James Beard Foundation launches Sustainable Seafood Partner program

In an effort to increase access to sustainable seafood and promote sustainable seafood options, The James Beard Foundation (JBF) announced the launch of its new Sustainable Seafood Partner program 22 March. 

The program, which dovetails with the foundation’s existing “Smart Catch” program, identifies seafood purveyors that are leaders in the industry when it comes to producing or harvesting seafood sustainably.

Four companies have already pledged support for the initiative and have become partners: Skuna Bay, of Vancouver Island, Canada; Verlasso, of Chile; Australis Barramundi, of Massachusetts U.S.A; and Blue Ocean Mariculture of Hawaii, U.S.A.

“We know that chefs and restaurants drive the national trends, and we see this as an opportunity to cultivate educational conversations between the purveyors who supply seafood and chefs who prepare it,” the foundation said in a release. “Purveyors are experts on the seafood supply chain. JBF is creating this partnership to help clarify existing customer confusion around purchasing decisions by sharing purveyor expertise on topics like sustainability in aquaculture.” 

The JBF made an earlier foray into sustainable seafood with its Smart Catch program, started in 2017. Smart Catch allows chefs to become “Smart Catch Leader Restaurants” by showing that they source the majority of their seafood from sources that the Monterey Bay Aquarium Seafood Watch ranks “Yellow” or above, Smart Catch “Leaders” are recognized with the Smart Catch emblem, identifying them to customers. The new partner program will allow chefs to quickly identify seafood purveyors that meet the standards needed for the Smart Catch program, JBF said.

“This criteria includes ensuring the fish have plenty of room to grow and swim, that nutritious feed is provided, and that their farms have a positive impact on the surrounding environment,” JBF said. “Partnering with JBF provides seafood purveyors with access to chefs and other restaurant professionals, facilitating a direct conversation about what each side of the industry needs to promote sustainable seafood to drive true cultural change.” 

Partners in the program will also have to attend relevant industry events and public forums across the U.S., including JBF summits and culinary labs related to their products. 
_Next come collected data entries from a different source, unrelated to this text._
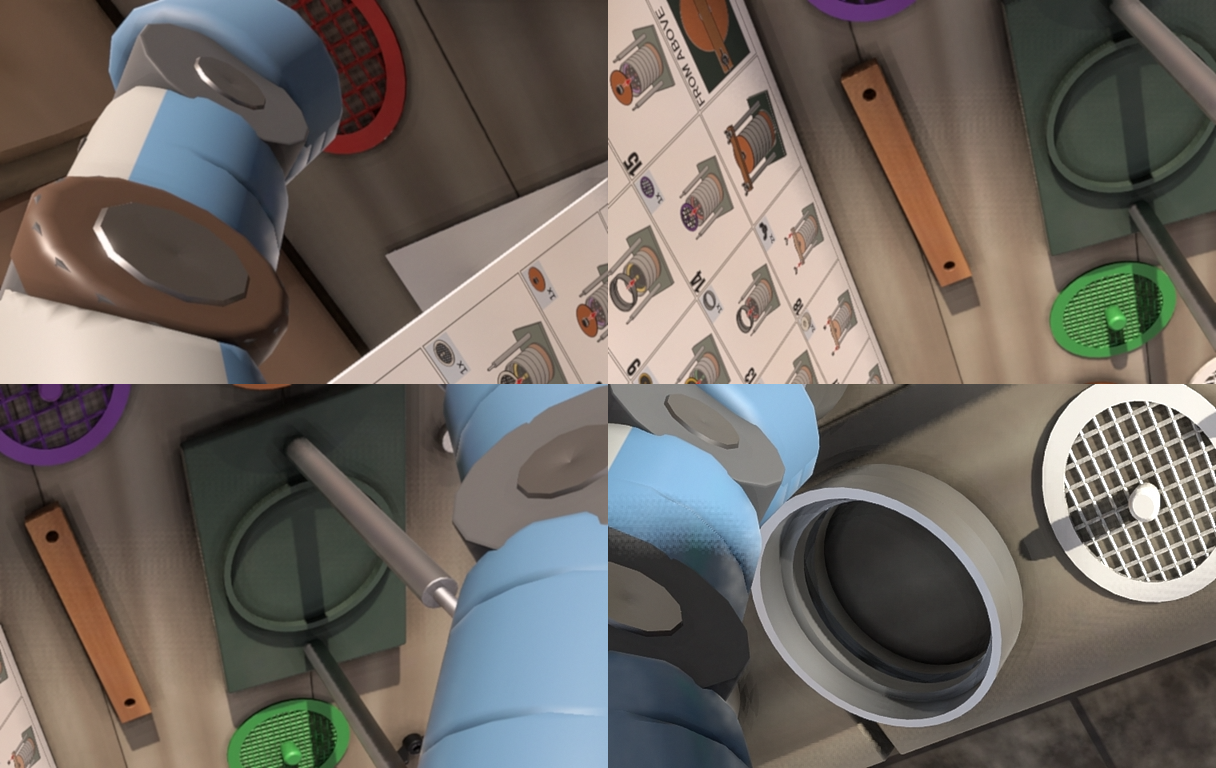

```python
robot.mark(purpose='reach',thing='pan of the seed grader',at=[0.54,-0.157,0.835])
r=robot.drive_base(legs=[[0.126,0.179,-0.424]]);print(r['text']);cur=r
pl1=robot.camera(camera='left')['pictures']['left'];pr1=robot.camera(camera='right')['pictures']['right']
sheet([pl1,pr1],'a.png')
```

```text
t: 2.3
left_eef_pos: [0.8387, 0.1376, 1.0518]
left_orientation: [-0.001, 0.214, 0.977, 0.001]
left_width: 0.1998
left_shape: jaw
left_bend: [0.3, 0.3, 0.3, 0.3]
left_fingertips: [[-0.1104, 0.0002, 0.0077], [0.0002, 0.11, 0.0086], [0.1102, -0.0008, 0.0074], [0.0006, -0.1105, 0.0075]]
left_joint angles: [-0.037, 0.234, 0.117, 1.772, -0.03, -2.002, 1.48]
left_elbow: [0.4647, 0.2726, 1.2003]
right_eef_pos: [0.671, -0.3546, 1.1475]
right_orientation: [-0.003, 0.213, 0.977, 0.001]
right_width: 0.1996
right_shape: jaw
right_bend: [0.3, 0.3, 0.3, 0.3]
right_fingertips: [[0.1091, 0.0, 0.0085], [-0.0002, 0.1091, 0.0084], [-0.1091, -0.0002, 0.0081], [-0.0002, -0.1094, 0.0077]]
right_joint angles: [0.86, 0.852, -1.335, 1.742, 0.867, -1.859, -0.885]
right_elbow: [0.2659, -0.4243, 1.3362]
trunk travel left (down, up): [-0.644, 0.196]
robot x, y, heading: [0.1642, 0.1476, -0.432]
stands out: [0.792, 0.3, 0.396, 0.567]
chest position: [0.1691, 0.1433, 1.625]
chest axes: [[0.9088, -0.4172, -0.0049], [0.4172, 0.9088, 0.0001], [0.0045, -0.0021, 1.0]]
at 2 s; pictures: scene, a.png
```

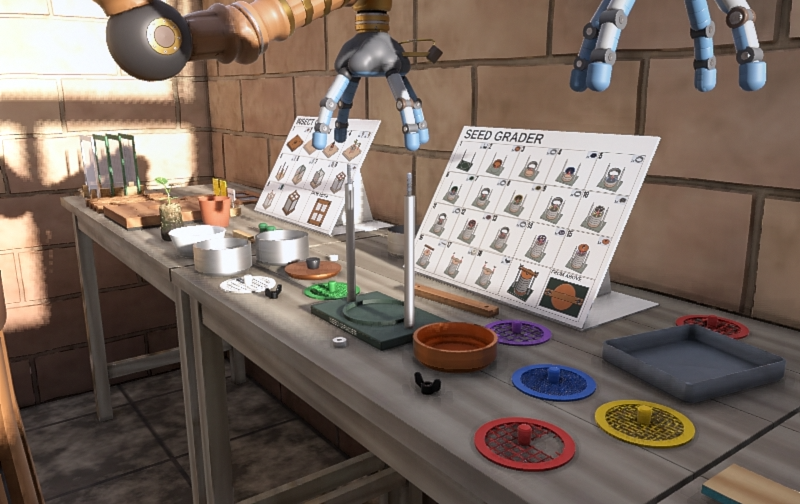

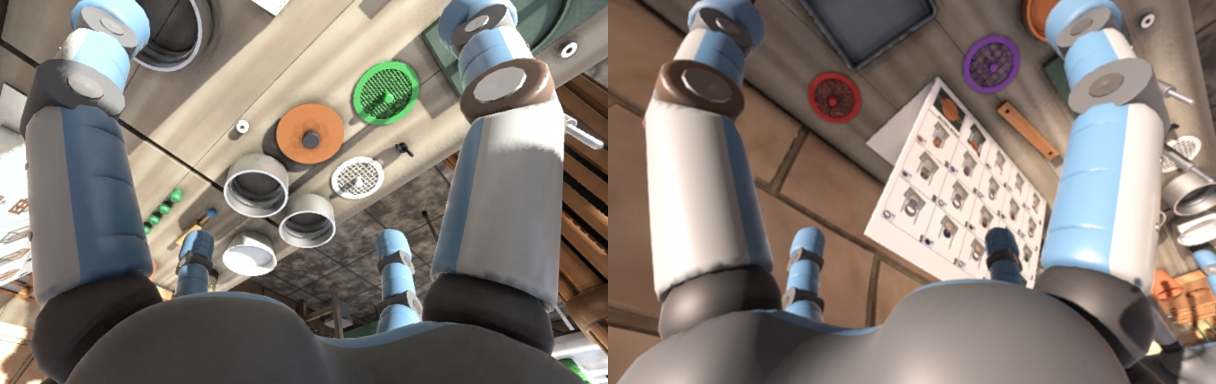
The motivation behind the new partner program is similar to the Smart Catch program. With 90 percent of the world’s fisheries either fully fished or overfished, according to the Food and Agriculture Organization of the United Nations, the foundation has made promoting sustainability a priority. 

“Preserving marine life to assure stable fishing stocks and promoting sustainably farmed options is directly aligned with JBF’s work to promote a healthy and sustainable food culture,” the foundation said. 

Katherine Miller, senior director of food policy advocacy for the JBF, said the new program will allow businesses to “share their unique expertise with chefs, and other restaurant professionals, bringing both sides of the industry together to change the way we think about the seafood on our plate.”

Todd Madsen, president of Blue Ocean Mariculture, said that they’re “thrilled to be included” in the new program. 

“We're passionate and committed to what we do, and we look forward to working with other producers, restaurants, chefs and consumers to increase availability and awareness around sustainable seafood,” he said. 

Australis Marketing Director Julie Qiu said her company also jumped at the chance to be involved with the new program, particularly due to the JBF’s reputation in the restaurant industry. She added that the new partner program will help both the industry and the chefs, by fostering conversations outside of the traditional sales-oriented venues. 

“We see them to be a key influencer within the culinary space, and really admire the types of programs and communications they do to help educate chefs,” Qiu said. “We were really excited when they reached out to us with this opportunity, because I think it gives us access to a great number of chefs that have always been a supporter of them. We can certainly learn a lot and better understand what the chefs are looking for.” 

Portland, Oregon, U.S.A.-based chef Gregory Gourdet, a 2018 James Beard Award semifinalist, said sourcing of sustainable seafood is becoming increasingly important in the restaurant world. 

“Consumers are paying closer attention to where their seafood comes from,” he said. 

Gourdet said he currently sources a lot of kanpachi from Blue Ocean, one of the program’s pilot partners. 

“I’m proud to serve Hawaiian kanpachi to my guests – not only because it's delicious, but because I know where it's from, how it's sourced and how it affects the ecosystem,” he said. 

While the first group of Sustainable Seafood Partners are all aquaculture companies, the JBF said the partner program is open to any seafood purveyor that can meet the relevant criteria. 

“JBF seeks to expand its seafood partnerships to include a cross-section of suppliers and producers representing every aspect of the sustainable seafood industry,” it said.